Selasa 27 Jun 2017 16:54 WIB

Blokade Qatar, Distribusi Makanan Dikhawatirkan Terhenti

Rep: Puti Almas/ Red: Ani Nursalikah
Warga Qatar yang panik berbelanja stok makanan di sebuah supermarket di Doha pascapemutusan hubungan diplomatik dengan lima negara Arab.
Foto: AP
Warga Qatar yang panik berbelanja stok makanan di sebuah supermarket di Doha pascapemutusan hubungan diplomatik dengan lima negara Arab.

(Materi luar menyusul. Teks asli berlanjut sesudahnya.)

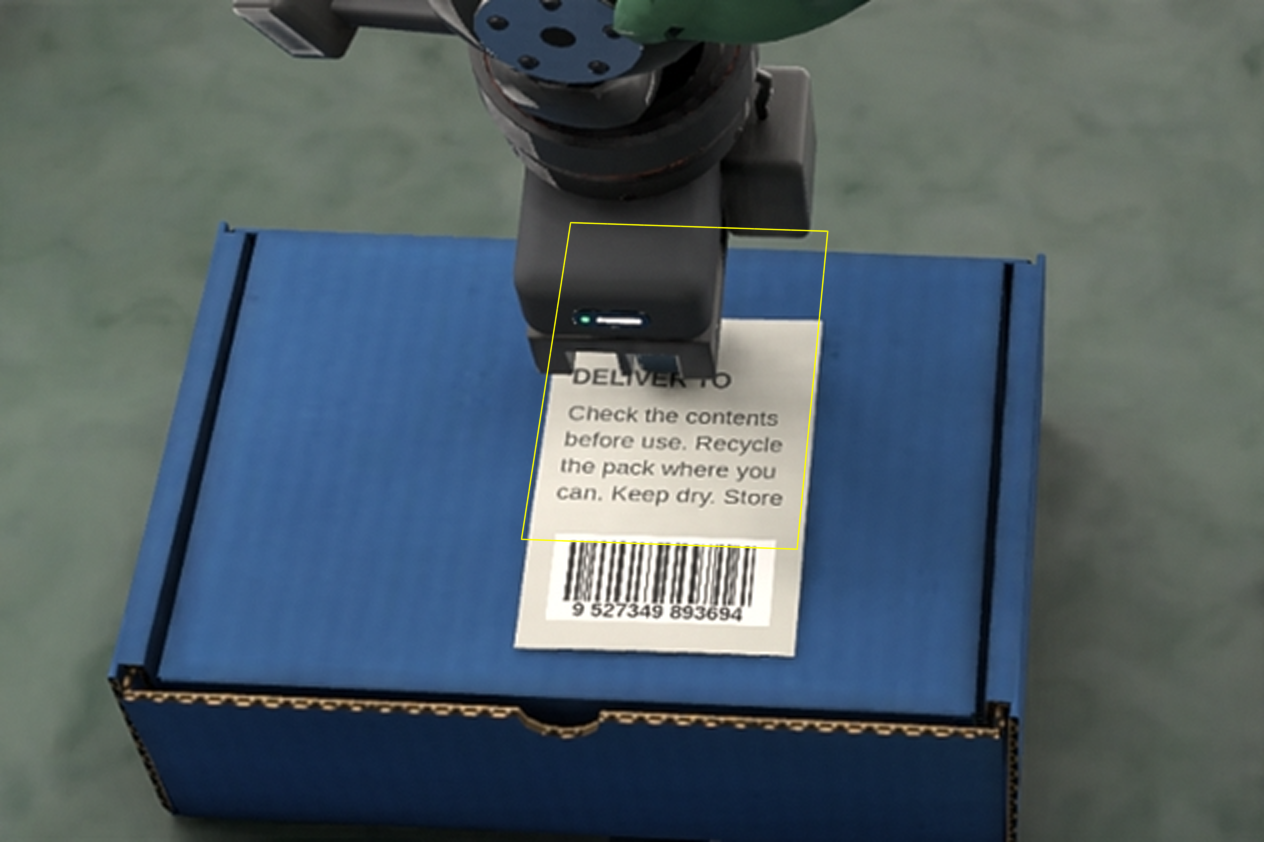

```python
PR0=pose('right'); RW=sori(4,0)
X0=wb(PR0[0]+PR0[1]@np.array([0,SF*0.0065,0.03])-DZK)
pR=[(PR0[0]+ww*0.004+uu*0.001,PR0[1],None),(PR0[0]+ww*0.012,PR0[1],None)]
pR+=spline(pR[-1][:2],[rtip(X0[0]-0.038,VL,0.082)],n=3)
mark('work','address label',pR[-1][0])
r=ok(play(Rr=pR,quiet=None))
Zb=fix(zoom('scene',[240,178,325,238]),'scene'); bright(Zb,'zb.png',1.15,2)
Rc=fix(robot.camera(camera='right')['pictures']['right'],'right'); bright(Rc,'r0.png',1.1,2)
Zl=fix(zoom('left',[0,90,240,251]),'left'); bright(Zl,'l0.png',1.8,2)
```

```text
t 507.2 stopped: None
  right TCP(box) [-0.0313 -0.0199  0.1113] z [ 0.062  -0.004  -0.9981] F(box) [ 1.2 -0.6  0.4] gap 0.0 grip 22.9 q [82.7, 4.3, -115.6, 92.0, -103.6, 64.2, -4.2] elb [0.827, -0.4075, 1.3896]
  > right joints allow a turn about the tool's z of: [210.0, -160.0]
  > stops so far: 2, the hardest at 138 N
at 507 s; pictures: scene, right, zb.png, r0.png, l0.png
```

REPUBLIKA.CO.ID, TEHERAN -- Dengan keputusan pemutusan hubungan diplomatik, Arab Saudi saat ini telah menutup perbatasan antara negara itu dan Qatar. Jalur transportasi melalui darat, laut dan udara seluruhnya diblokade.

Selama ini, Qatar menjadi salah satu negara yang bergantung pada makanan impor. Tercatat pada 2015, impor senilai hingga satu triliun dolar AS dilakukan Qatar dari Arab Saudi dan UEA.

Karena itu, dengan keputusan blokade, distribusi makanan bagi warga Qatar dikhawatirkan terhenti. Beberapa saat setelah pemutusan hubungan diplomatik tersebut, banyak warga Qatar yang dilaporkan langsung berbelanja dalam jumlah besar untuk memasok makanan.

Selain menutup jalur transportasi, pemutusan diplomatik dengan Qatar juga membuat warga dari negara itu yang menetap di Bahrain, Arab Saudi, dan UEA harus pergi. Baik mereka yang tinggal dengan alasan pekerjaan atau keluarga, semuanya tak dapat berada lagi di sana.

Pemerintah Iran mendesak negara-negara Eropa untuk membantu menyelesaikan krisis diplomatik di Timur Tengah. Konflik di kawasan itu terjadi setelah sejumlah negara-negara Teluk Arab melakukan blokade terhadap Qatar.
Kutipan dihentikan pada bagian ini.